Anthony Johnson, partner and recently-appointed CEO at Mortgage Educators & Compliance, says that he is “constantly amazed” at the lengths LOs will go to in order to cheat on their education. “It’s in the law that they need eight hours of education, and people will try to send others in their place to complete that,” he said.
Lockard said that when it comes to being compliant, sharing is caring and no information is too much to provide your state NMLS. Lockard says that the concern she usually gets from clients is they feel they’re raising a red flag on themselves. But she tells them that it’s better to disclose than to be sorry. “I had one person who called [us] because they had filed for bankruptcy and kept their license as an LO and claimed that they didn’t know to file [bankruptcy] with the state. And when it came time to renew their license, the state said no. I think the biggest thing that we’re going to see coming up is bankruptcies, foreclosures, and tax liens start to affect people’s licenses in that way. You should always keep the state up to date on any financial changes.”
Getting slapped with a formal discriminatory action will stay on an NMLS profile forever, Lockard says. “Your customers can see this information, whether you have an enforcement action or a cease and desist … it’s all on the NMLS Consumer Access page,” she said. “And even if the state pulls a license, [that person will] always have to disclose if they’ve ever had a professional license revoked if they apply for another professional license.”
Lockard says she’s also seen mortgage loan officers get their licenses pulled for issues that don’t have to do with the NMLS or RESPA. “I know an MLO who got their license taken for having two DUIs,” she said. “I don’t think an enforcement action is a scarlet letter forever. You can recover, but like any public mistake, you’re always going to have to explain it.”
Johnson says that having a regulatory action on your record is something that LOs will have to explain for the rest of their careers. “It’s going to stay with you. There’s not a time frame or process after [an action[ has been implemented where it will be removed,” Johnson said. “You have to face it … And it doesn’t look good if you have multiple marks on your license.”
Considering others’ reputations also has a role, especially when entering into partnerships or co-advertising opportunities, Lockard advised. “If you’re looking into partnerships, do your due diligence and investigate their reputation and how they follow the rules,” she said. “Advertising is another area that people get into a lot of trouble with. If an LO is co-advertising with someone who is a Realtor and there isn’t a firm delineation between their two separate roles, they can get slapped for that.”
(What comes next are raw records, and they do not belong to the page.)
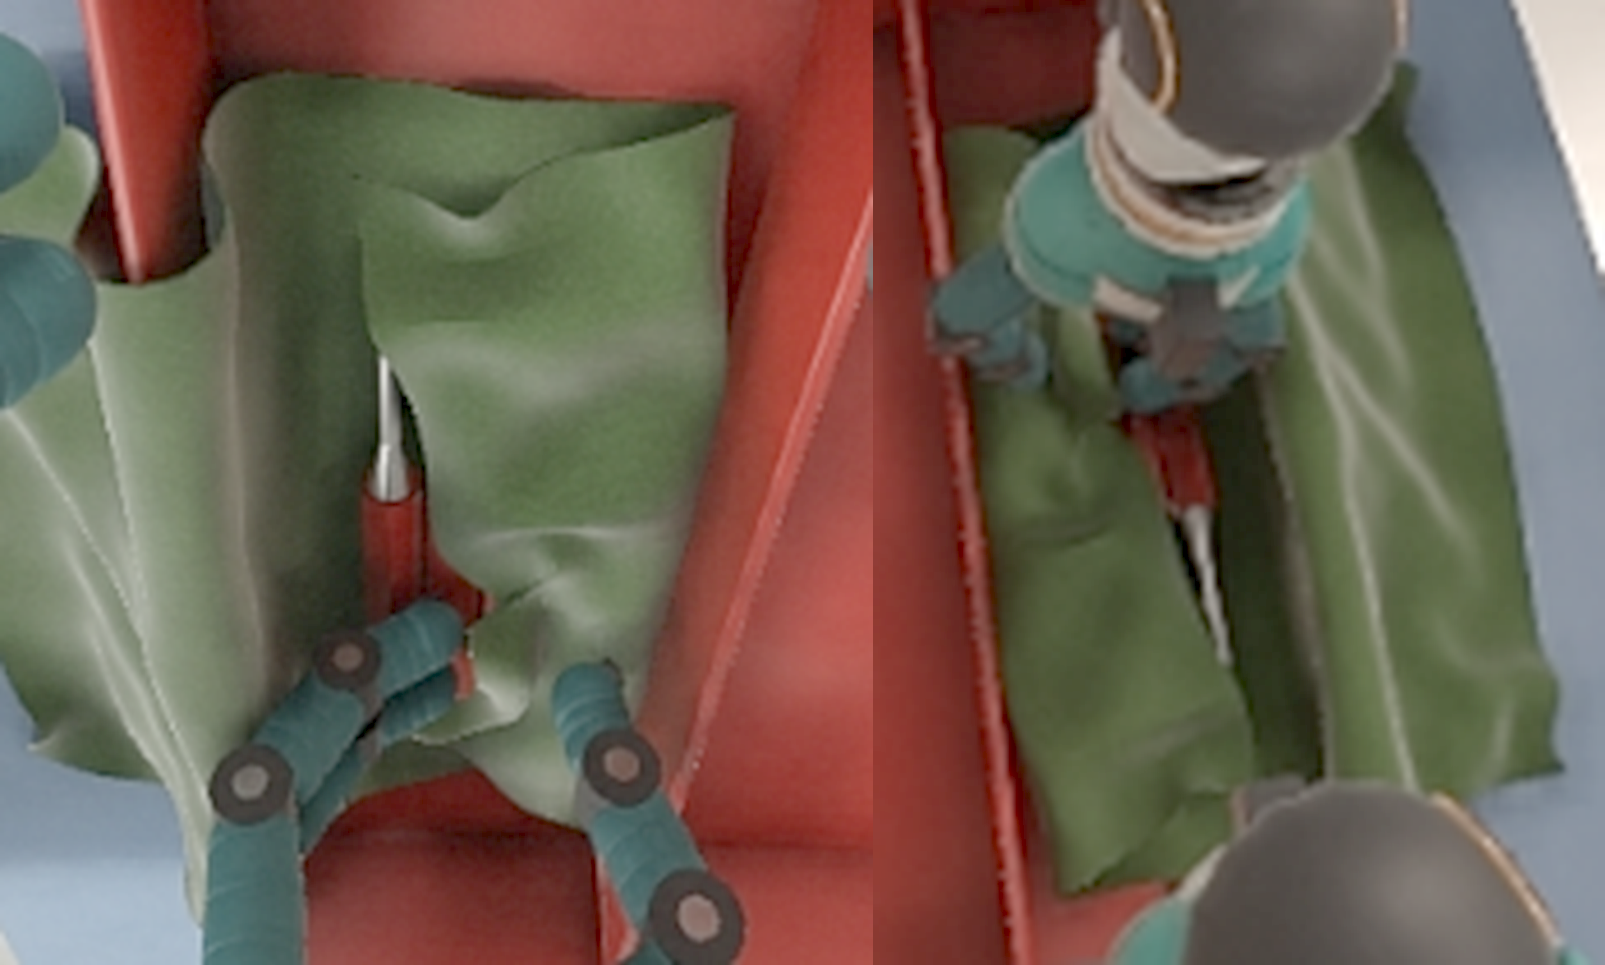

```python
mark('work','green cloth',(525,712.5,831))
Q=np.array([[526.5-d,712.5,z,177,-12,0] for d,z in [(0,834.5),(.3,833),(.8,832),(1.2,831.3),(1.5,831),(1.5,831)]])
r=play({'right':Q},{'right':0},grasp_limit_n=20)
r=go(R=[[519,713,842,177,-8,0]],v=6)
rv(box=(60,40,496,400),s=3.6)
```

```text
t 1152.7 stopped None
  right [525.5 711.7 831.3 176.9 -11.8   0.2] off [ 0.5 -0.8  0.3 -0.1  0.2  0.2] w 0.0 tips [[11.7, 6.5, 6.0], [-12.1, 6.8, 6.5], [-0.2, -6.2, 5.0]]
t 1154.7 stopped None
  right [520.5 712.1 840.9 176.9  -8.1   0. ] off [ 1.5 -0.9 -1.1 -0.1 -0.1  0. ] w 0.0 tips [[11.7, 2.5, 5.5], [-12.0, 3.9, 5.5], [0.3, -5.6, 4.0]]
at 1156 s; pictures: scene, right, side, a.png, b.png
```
Marketing And Money Mishaps
Even though most LOs are eager to advertise their services, marketing and creating relationships are two areas where regulatory mistakes can occur, says Ari Karen, a litigation attorney. He has seen LOs attempt to bend rules to give their referral partners kickbacks. “A lot of people try to ‘get cute’ by skating around RESPA kickback rules,” Karen, a partner and head of litigation for labor and employment law firm Mitchell Sandler, based in Washington, D.C., explained. “It might work with your employer but it isn’t going to fly with the CFPB. There’s also the idea of if other people do it, they can do it, too. Candidly, that will work for a lot of people … if everyone does it, everyone honestly won’t get caught. But what if you’re the ones who do?”
In August, the CFPB fined Freedom Mortgage $1.75 Million for illegal kickbacks. The CFPB said Freedom provided real estate agents and brokers with numerous incentives — including cash payments, paid subscription services, and catered parties — with the understanding they would refer prospective homebuyers to Freedom for mortgage loans.
Social media is another area where LOs can fudge up the boundaries of their contracts. Karen recommends separating business from pleasure, meaning that LOs should consider keeping their business content out of their personal content, and vice versa. “When you’re inviting business people intentionally into your personal sites, anything you say can affect you from a regulatory or professional standpoint and affect your relationship with your realtors or customers,” Karen explained. “You may alienate a whole group of borrowers.”